“Yavuz Donat Kitabı”ndan daha önce bahsetmiştim (Turkuvaz yayını). Bu kitaptan üç anekdot sunuyorum: Süleyman Demirel 1991 seçimlerinde Amerika’da Ronald Reagan’ın yıllarca seçim danışmanlığını yapan Clifford Botway’ı danışman olarak getirmişti. Danışman bir gün Demirel’e, “Gardırobunuzu görmek istiyorum” dedi.
Evin üst katına çıkıldı. Gardırop açıldı.
Nazmiye Hanım şaşırdı, neler oluyor diye. Sonra alt kata dönüldü. Çalışma odasına. Clifford “Mister Demirel” diyerek söze başladı: “Bu gardırobunuzu boşaltın.
Ceketleriniz hep tek düğme, göbeğiniz ortaya çıkıyor. Kareli elbiselerinizi atın. Sizi daha da şişman gösteriyor.
Kruvaze takım giyeceksiniz. Düz ya da çizgili. Ceketin düğmeleri daima kapalı olacak. Göbeğiniz çıkmasın. Medya ile konuşurken oturmayın. Ayakta durun.
Oturunca göbeğiniz görünüyor. Fotoğraf ve TV çekimi için sakıncalı. Partiye girerken, TV’lerin önünde, bir iki defa merdivenleri koşarcasına çıkın.
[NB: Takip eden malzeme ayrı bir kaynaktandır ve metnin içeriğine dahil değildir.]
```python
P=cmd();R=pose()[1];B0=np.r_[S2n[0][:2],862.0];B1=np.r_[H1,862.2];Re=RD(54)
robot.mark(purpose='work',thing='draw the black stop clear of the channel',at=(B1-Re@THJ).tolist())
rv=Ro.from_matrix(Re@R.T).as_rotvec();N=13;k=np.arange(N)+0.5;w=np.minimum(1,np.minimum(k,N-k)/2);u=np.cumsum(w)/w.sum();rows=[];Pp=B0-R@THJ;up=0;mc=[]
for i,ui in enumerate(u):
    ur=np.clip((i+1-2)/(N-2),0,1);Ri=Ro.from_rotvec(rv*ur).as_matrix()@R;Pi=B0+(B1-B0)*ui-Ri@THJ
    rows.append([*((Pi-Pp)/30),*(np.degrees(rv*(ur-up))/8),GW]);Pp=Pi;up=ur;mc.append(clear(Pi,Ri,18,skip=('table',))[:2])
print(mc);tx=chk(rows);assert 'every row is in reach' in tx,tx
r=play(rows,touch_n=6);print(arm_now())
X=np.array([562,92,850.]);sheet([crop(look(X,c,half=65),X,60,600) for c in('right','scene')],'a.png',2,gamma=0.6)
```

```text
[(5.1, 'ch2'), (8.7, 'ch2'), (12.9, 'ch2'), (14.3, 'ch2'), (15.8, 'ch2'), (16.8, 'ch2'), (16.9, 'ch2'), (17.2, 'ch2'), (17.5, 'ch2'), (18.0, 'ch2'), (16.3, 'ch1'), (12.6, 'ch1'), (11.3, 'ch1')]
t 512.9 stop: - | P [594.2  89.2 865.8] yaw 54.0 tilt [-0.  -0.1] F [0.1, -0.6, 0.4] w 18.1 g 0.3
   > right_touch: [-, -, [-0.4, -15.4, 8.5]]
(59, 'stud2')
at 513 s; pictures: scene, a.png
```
Sağlıklı ve dinamik Demirel imajı için çok önemli.” Demirel, Amerikalı’nın her dediğini yaptı. Gardırop boşaltıldı. Cavit Çağlar, Vakko’nun sahibi Vitali Hakko’yu aradı.
Vitali Bey eve geldi, Demirel’in ölçülerini bizzat aldı. Ve yeni elbiseler hazırlandı.
DARBE SEVERLER
Yavuz Donat hayranı olduğu Süleyman Demirel’den bir hayli fıkra nakleder, işte bunlardan biri: Bir köyde Müslüman ve Hristiyanlar birlikte yaşıyormuş. Bir gün bir Hristiyan Müslüman olmuş, her türlü dini vecibelerini yerine getiriyormuş, namaz, oruç bütün ibadetlerini. Yıllar geçmiş. Sonradan Müslüman olan köylü yaşlanmış, hastalanmış. Ölmek üzereymiş.
Bu sırada uzaktaki kiliseden çan sesleri gelince.
Ölüm döşeğindeki ihtiyar “Şanlı kilise!.” demiş ve can vermiş. Süleyman Bey bu fıkrayı anlattı ve “Adam Müslüman olur olmasına ama” diye devam etti, “Tam olamamış. Hala kalbinin derinliğinde eski iz duruyor. Çan sesini duyunca heyecanlanıyor. Gönlü hala Hristiyanlıkta.
Kilisede.” Süleyman Demirel durduk yerde, laf olsun diye fıkra anlatmazdı.
Fıkrayı mutlaka bir yere, bir olaya, bir gelişmeye bağlardı.
Bu fıkrayı da bağladı: “Bazı aydınlar var. Sabah akşam demokrasinin erdemini anlatırlar. Ama darbe, muhtıra, siyasete müdahale sözünü duyunca hemen heyecanlanırlar. Zira kalplerinin derinliğinde hala darbe özlemi var.” Ben de şunu ilave edeyim: değişen bir şey yok, darbe özlemi çekenler hep var.
ENGELLİ KIZ
Bir hatıra da Recep Tayyip Erdoğan’ın başbakanlık dönemine ait, Yavuz Donat şöyle anlatır: 2011 seçimlerinde Tayyip Bey, Uşak ve Antalya mitinglerine davet etmişti… Uşak’ta yaşanan bir olayı hiç unutmadım. Şöyle ki: Başbakan Erdoğan mitingden sonra bir okulu ziyaret etti. Engellilerin Okulunu. Öğrenciler ile ilgilendi. Sonra engelli bir kızımızı, kendi kızı Sümeyye Hanım’la tanıştırdı….
Ve engelli kıza şöyle dedi: “Sen benim kızımdan güzelsin.” Engelli kız ağlamaya başladı. Baktım herkes ağlıyor.
Öğretmenler, diğer engelli öğrenciler hatta polisler bile.